Diphtheria is a highly contagious bacterial infection that mainly affects the nose and throat of a patient. Sometimes, it may also affect the skin. It is easily preventable if caught in time but may otherwise prove to be fatal. Today, there are vaccines available and most countries vaccinate babies against this disease. But in some low- and middle-income countries, diphtheria can still cause sporadic outbreaks in unvaccinated and partially-vaccinated communities. According to reports, the number of diphtheria cases reported globally has being increasing gradually. In 2018, there were 16,651 reported cases, more than double the yearly average for 1996-2017 (8,105 cases). This is a worrying trend and scientists from the UK and India say that this may be because diphtheria, a relatively easily-preventable infection, is evolving to become resistant to a number of classes of antibiotics and in future could lead to vaccine escape. The researchers, led by scientists at the University of Cambridge, say that the impact of COVID-19 on diphtheria vaccination schedules, coupled with a rise in the number of infections, risk the disease once more becoming a major global threat.
Diphtheria is primarily caused by the bacterium Corynebacterium diphtheriae and is mainly spread via droplets from coughs and sneezes, or through close contact with someone who is infected. In most cases, the bacteria can cause acute infections, driven by the diphtheria toxin, the key target of the vaccine. However, non-toxigenic C. diphtheria can also cause disease, often in the form of systemic infections.

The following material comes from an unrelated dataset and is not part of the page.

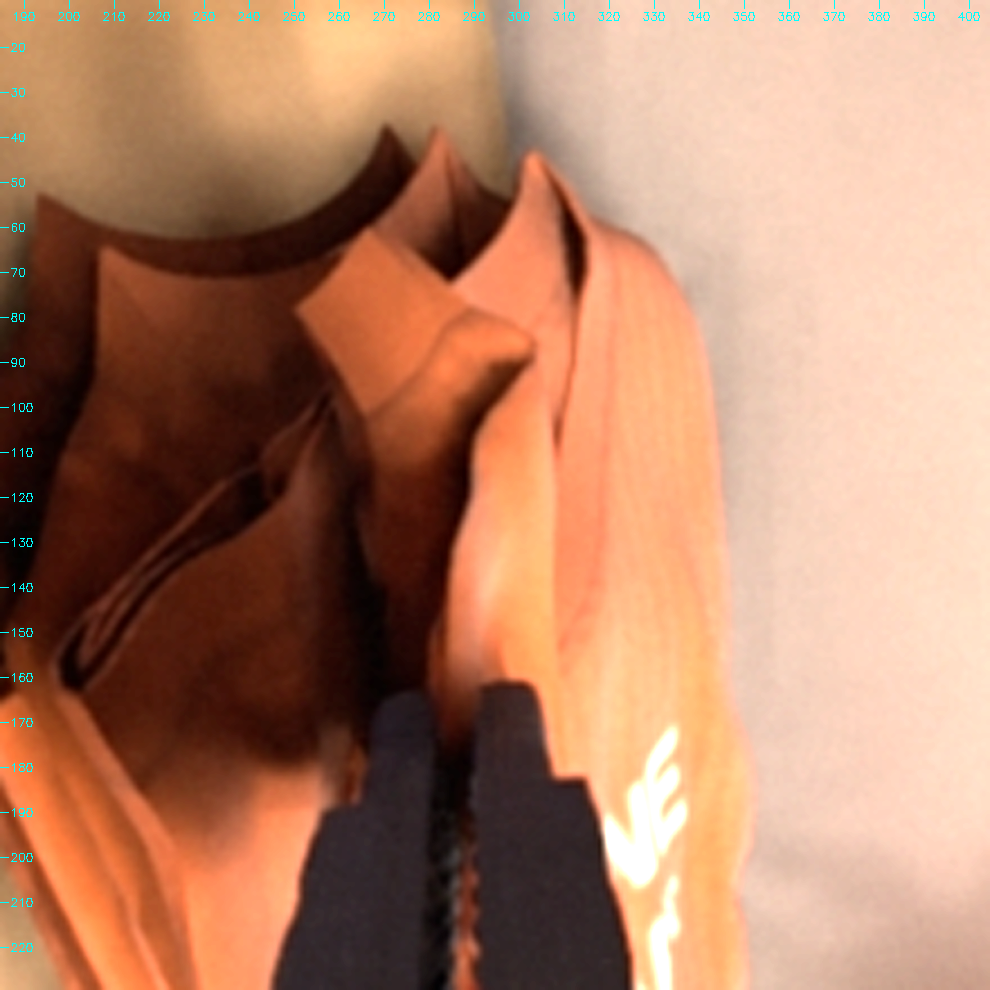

In the above-mentioned study, published in Nature Communications, researchers used genomics to map infections, including a subset from India, where over half of the globally reported cases occurred in 2018. By analysing the genomes of 61 bacteria isolated from patients and combining these with 441 publicly available genomes, the researchers were able to build a phylogenetic tree -- a genetic 'family tree' -- to see how the infections are related and understand how they spread. They also used this information to assess the presence of antimicrobial resistance (AMR) genes and assess toxin variation.
The researchers found clusters to genetically-similar bacteria isolated from multiple continents, most commonly Asia and Europe. This indicates that C. diphtheriae has been established in the human population for at least over a century, spreading across the globe as populations migrated. The main disease-causing component of C. diphtheriae is the diphtheria toxin, which is encoded by the tox gene. It is this component that is targeted by vaccines. In total, the researchers found 18 different variants of the tox gene, of which several had the potential to change the structure of the toxin.
The diphtheria vaccine is designed to neutralise the toxin. So, any genetic variants that change the toxin's structure could have an impact on how effective the vaccine is. While this study's data doesn't suggest that the currently used vaccine will be ineffective, the fact that there is an ever-increasing diversity of tox variants suggests that the vaccine, and treatments that target the toxin, need to be appraised on a regular basis.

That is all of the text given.